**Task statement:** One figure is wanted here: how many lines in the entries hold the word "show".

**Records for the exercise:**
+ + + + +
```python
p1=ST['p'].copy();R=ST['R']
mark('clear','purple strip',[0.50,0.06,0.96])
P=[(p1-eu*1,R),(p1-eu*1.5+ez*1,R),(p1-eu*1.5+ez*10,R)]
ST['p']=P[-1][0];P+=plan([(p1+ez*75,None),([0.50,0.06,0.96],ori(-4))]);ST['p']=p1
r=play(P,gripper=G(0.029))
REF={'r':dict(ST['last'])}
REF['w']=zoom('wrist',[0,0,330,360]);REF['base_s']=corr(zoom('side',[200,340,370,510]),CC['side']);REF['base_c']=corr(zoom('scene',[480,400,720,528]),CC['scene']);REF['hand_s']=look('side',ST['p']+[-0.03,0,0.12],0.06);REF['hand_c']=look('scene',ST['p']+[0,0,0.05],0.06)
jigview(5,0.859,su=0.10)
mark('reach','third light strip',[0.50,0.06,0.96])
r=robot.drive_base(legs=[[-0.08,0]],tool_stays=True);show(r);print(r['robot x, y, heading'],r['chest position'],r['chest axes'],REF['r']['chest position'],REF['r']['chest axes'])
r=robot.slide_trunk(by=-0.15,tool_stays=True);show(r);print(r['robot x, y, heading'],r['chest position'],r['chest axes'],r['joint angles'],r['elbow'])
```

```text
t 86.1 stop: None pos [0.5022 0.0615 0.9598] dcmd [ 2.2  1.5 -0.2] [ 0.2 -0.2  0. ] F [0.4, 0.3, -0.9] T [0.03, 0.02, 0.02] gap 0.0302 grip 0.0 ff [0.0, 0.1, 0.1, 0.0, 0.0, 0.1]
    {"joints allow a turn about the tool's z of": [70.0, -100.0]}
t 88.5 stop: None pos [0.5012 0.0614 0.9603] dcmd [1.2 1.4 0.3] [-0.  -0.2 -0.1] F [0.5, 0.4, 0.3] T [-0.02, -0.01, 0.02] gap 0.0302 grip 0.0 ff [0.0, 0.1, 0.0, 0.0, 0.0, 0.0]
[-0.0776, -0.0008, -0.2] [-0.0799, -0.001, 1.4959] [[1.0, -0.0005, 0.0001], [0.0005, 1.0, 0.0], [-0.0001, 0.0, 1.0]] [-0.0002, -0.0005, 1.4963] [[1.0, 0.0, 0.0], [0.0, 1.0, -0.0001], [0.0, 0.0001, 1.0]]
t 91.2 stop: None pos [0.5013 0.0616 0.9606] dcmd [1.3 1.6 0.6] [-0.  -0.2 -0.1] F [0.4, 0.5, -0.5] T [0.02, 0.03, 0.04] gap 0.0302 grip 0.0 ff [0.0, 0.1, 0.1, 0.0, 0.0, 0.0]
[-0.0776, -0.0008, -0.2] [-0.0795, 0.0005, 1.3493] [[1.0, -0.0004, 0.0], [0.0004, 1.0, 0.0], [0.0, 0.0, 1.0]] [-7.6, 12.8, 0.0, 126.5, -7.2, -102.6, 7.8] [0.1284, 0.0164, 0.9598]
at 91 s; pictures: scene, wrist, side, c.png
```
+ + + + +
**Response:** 2